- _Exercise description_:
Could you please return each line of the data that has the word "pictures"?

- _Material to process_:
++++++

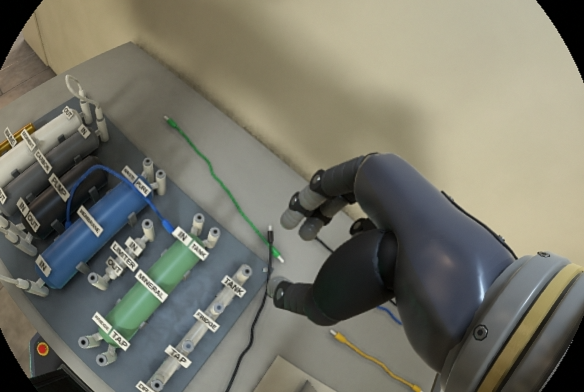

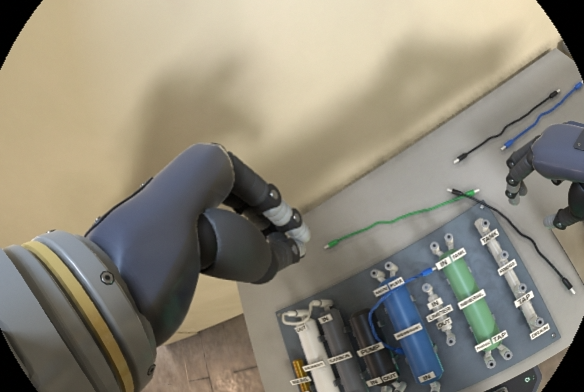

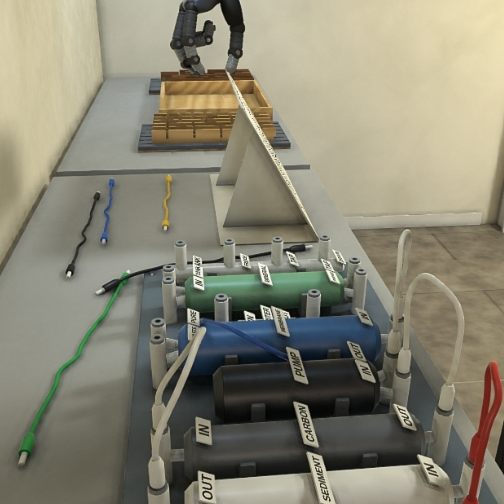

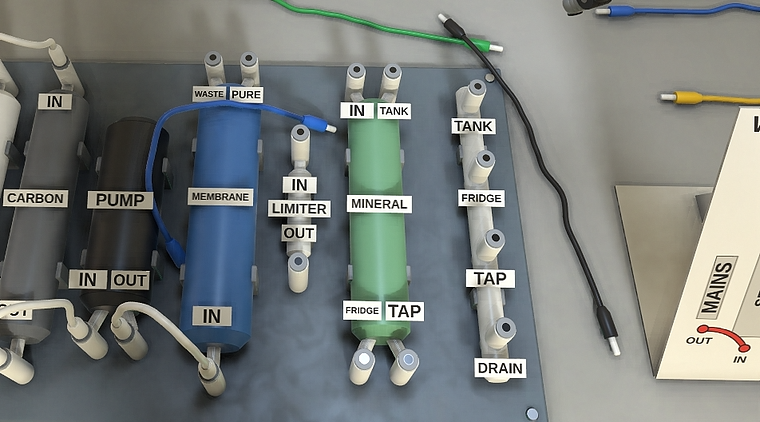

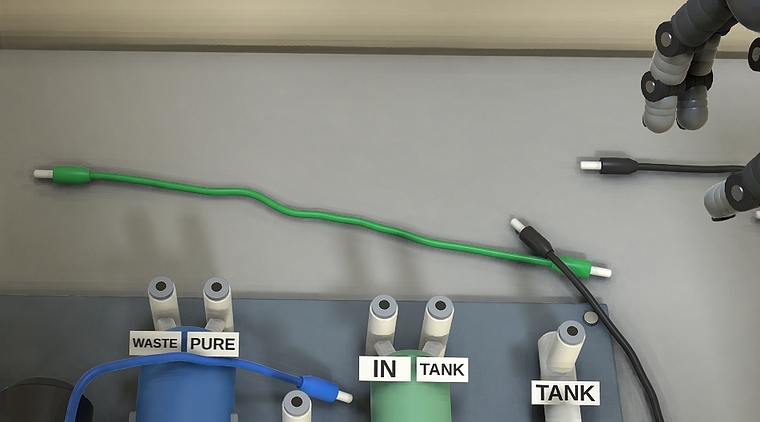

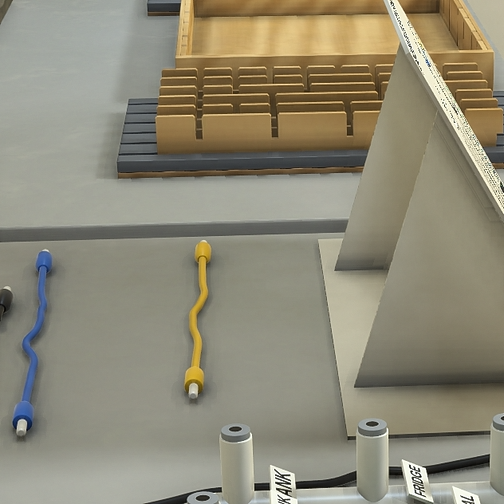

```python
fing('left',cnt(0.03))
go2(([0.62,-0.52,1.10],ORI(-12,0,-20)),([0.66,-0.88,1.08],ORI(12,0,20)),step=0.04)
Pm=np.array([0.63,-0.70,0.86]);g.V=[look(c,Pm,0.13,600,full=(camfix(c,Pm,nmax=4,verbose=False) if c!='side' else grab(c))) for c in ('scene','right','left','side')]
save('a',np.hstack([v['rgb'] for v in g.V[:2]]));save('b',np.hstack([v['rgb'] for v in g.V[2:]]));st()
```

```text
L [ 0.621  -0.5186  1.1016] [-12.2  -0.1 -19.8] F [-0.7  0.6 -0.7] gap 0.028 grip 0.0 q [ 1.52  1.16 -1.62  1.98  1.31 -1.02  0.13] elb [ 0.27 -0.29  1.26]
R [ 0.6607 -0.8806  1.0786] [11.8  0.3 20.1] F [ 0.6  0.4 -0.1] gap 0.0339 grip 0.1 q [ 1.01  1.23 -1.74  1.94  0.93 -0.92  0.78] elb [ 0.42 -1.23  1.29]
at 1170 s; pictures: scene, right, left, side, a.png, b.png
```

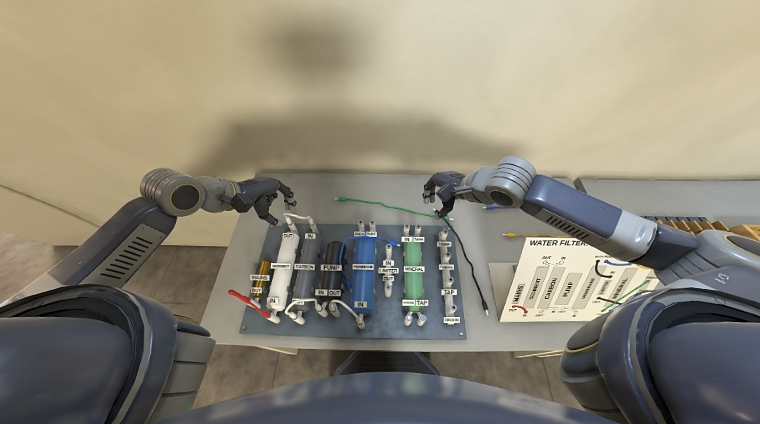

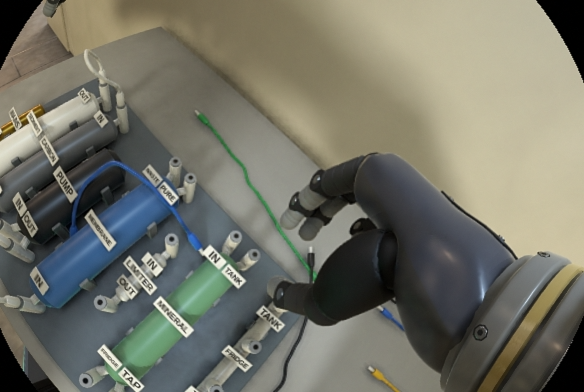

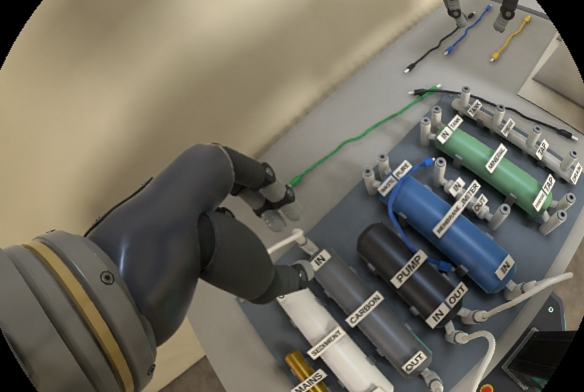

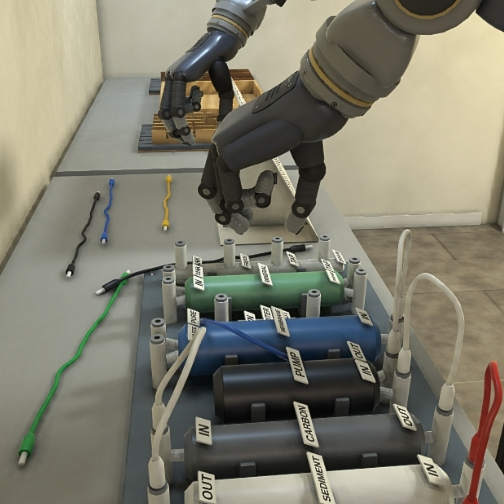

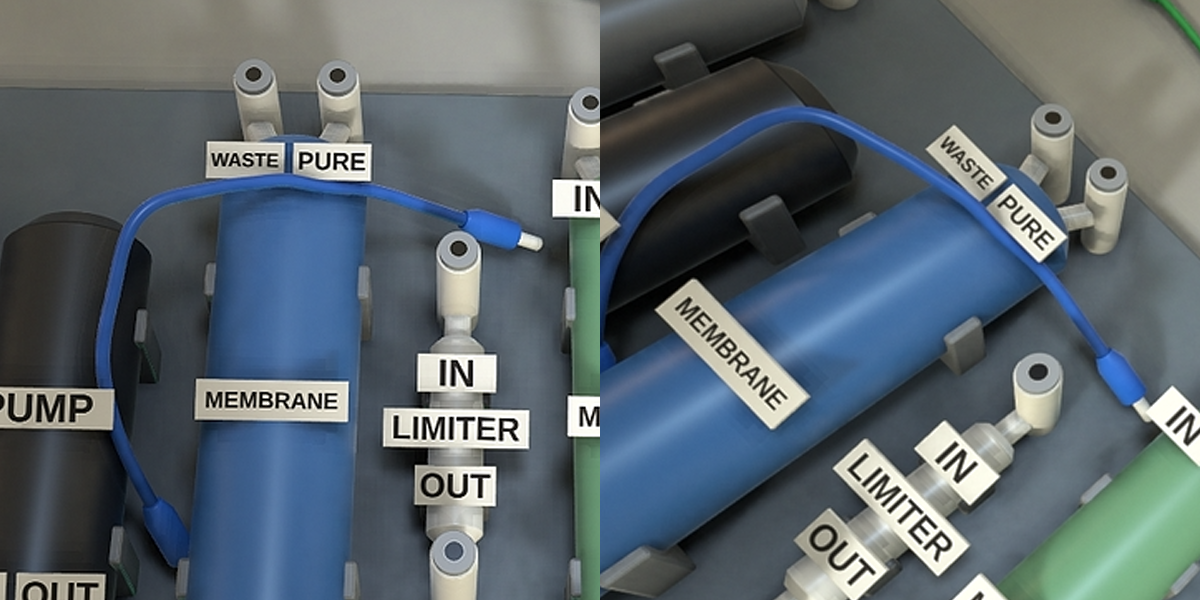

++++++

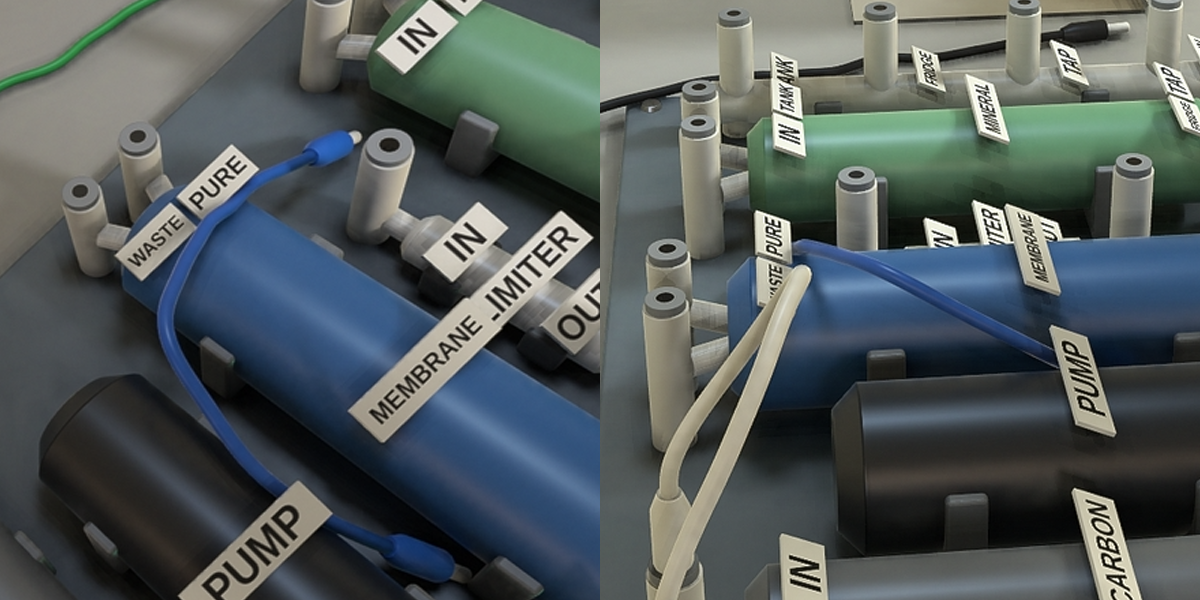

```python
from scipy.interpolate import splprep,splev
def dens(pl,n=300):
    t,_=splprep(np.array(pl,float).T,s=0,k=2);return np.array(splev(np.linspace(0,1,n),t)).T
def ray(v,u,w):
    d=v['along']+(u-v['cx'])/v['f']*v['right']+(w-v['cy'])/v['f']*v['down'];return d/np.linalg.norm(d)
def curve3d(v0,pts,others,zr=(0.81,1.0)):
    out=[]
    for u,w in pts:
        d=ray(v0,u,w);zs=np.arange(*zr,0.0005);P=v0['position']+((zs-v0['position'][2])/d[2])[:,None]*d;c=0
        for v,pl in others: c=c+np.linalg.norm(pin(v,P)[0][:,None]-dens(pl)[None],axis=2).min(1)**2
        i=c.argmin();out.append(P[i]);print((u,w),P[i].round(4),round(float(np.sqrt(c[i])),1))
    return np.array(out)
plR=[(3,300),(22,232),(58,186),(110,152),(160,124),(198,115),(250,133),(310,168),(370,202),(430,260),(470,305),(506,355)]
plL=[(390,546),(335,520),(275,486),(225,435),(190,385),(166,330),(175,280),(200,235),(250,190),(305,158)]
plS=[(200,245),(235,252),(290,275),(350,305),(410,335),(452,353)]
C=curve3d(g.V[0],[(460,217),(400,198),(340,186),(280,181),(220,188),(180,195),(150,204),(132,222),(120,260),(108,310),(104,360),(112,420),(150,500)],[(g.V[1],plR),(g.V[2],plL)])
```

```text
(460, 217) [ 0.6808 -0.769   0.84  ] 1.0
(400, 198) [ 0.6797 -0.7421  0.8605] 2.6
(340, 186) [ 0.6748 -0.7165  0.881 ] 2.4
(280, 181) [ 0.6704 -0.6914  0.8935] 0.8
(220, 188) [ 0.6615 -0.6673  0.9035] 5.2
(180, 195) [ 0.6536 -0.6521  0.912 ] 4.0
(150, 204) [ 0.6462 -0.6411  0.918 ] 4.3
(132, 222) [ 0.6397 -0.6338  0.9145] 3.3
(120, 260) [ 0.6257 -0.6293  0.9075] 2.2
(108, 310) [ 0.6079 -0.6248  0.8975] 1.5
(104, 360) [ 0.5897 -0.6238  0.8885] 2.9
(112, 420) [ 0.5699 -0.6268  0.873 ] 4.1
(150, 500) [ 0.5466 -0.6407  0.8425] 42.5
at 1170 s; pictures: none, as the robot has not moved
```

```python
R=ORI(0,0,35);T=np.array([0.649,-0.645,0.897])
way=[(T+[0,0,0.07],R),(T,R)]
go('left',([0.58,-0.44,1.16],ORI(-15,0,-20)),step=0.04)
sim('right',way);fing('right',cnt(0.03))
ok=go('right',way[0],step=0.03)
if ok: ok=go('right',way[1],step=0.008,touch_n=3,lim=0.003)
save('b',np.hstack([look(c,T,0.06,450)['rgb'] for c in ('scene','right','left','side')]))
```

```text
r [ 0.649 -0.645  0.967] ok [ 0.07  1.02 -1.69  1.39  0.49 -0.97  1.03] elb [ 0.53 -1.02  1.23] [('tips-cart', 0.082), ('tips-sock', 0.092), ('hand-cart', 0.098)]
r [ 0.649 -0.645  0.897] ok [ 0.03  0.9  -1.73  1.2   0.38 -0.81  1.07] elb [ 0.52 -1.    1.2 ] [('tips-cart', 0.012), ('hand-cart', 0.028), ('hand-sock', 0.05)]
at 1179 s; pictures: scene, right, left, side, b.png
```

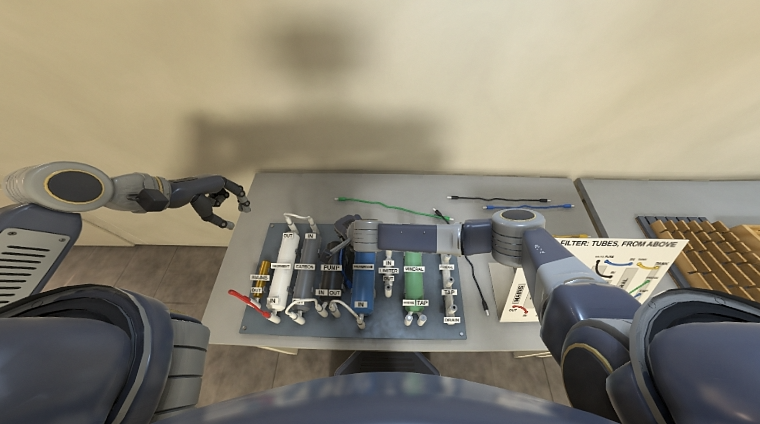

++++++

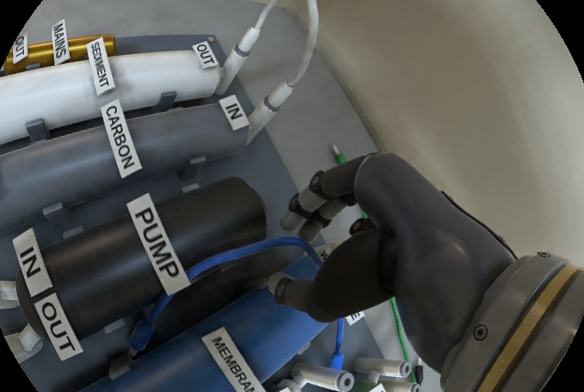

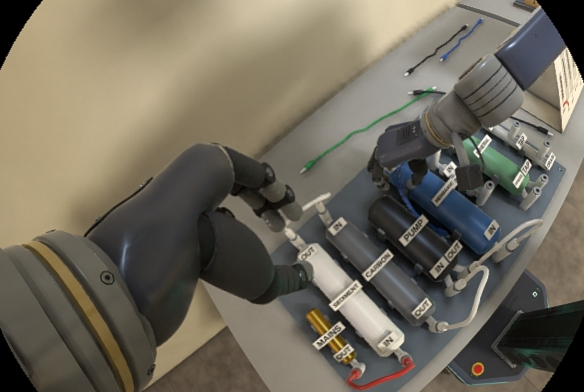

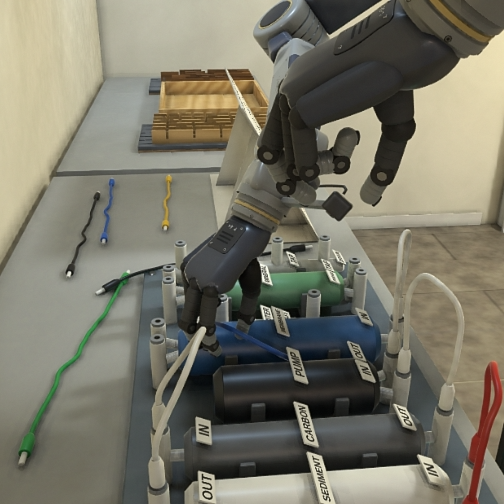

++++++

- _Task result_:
at 1170 s; pictures: scene, right, left, side, a.png, b.png
at 1170 s; pictures: none, as the robot has not moved
at 1179 s; pictures: scene, right, left, side, b.png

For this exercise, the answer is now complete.